Ancient microbes linked to evolution of human immune proteins

When you’re infected with a virus, some of the first weapons your body deploys to fight it are ones our microbial ancestors passed down to us billions of years ago. Two key components of our innate immune system come from a group of microbes called Asgard archaea, according to a new study from the University of Texas at Austin.

Specifically, the proteins viperin and argonaute, two proteins known to play important roles in the immune systems of all complex life—from insects to plants to humans—came from Asgardian archaea. Versions of these defense proteins are also present in bacteria, but the versions in complex life are more closely related to those in Asgardian archaea, according to a new study published in the journal Nature Communications.

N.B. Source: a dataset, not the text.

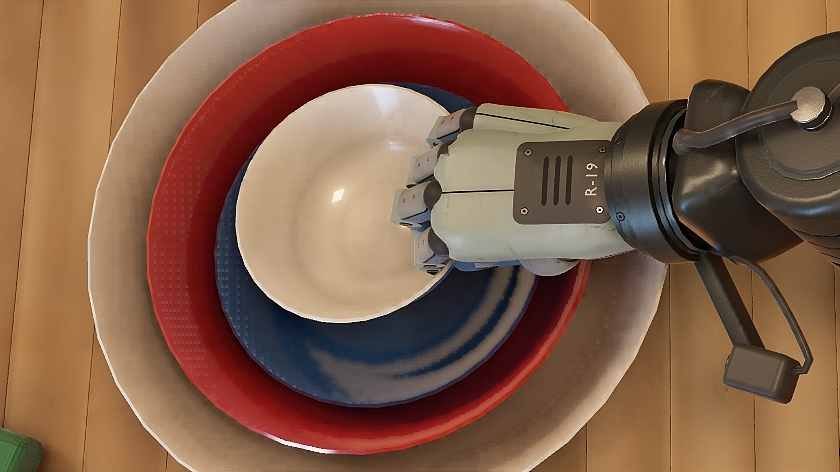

This research reinforces the idea that all complex life, called eukaryotes, arose from a symbiotic relationship between Asgard bacteria and archaea.

“This confirms that the Asgards are our microbial ancestors,” said Brett Baker, associate professor of integrative biology and marine sciences and senior author of the study. “It shows that not only did eukaryotes get all these rich structural proteins that we’ve already seen in the Asgards, but now it shows that even some of the defense systems of eukaryotes come from the Asgards.”

Researchers have identified for the first time a broad arsenal of defense systems in archaea that were previously only known in bacteria.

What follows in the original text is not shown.